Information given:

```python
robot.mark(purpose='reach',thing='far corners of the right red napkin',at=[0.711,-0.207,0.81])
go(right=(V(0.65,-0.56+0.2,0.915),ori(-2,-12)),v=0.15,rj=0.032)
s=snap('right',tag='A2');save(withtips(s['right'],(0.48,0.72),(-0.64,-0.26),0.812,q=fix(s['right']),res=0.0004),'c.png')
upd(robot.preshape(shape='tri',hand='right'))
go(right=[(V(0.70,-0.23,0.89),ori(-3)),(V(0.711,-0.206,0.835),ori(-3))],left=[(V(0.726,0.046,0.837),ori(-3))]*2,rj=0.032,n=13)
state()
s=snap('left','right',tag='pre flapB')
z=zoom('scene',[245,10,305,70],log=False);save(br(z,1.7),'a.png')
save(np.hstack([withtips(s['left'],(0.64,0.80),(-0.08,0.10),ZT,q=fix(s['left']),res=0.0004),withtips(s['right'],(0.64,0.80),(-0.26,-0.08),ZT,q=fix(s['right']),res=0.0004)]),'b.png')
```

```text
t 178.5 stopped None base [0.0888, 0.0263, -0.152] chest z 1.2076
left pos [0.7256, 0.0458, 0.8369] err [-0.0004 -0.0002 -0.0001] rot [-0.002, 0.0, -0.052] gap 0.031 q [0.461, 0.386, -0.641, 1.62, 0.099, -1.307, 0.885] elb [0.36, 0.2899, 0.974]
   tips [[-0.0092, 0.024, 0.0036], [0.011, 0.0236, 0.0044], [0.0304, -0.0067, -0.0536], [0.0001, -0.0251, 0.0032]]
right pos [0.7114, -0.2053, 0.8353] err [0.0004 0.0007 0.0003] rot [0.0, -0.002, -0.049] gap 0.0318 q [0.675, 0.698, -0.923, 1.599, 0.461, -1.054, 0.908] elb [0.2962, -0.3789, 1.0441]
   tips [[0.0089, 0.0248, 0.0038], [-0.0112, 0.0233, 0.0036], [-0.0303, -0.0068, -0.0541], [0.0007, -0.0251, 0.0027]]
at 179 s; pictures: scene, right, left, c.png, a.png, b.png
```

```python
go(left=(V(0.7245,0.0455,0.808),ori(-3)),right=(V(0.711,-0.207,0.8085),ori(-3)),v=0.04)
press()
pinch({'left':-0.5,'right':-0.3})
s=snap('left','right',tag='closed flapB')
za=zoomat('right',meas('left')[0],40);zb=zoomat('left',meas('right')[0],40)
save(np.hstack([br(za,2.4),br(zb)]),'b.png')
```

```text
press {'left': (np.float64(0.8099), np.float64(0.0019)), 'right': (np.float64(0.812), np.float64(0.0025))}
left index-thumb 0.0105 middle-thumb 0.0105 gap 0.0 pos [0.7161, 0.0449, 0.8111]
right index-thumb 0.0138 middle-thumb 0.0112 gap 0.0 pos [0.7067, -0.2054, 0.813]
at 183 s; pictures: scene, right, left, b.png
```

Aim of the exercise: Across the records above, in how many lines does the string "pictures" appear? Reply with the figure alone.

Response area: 2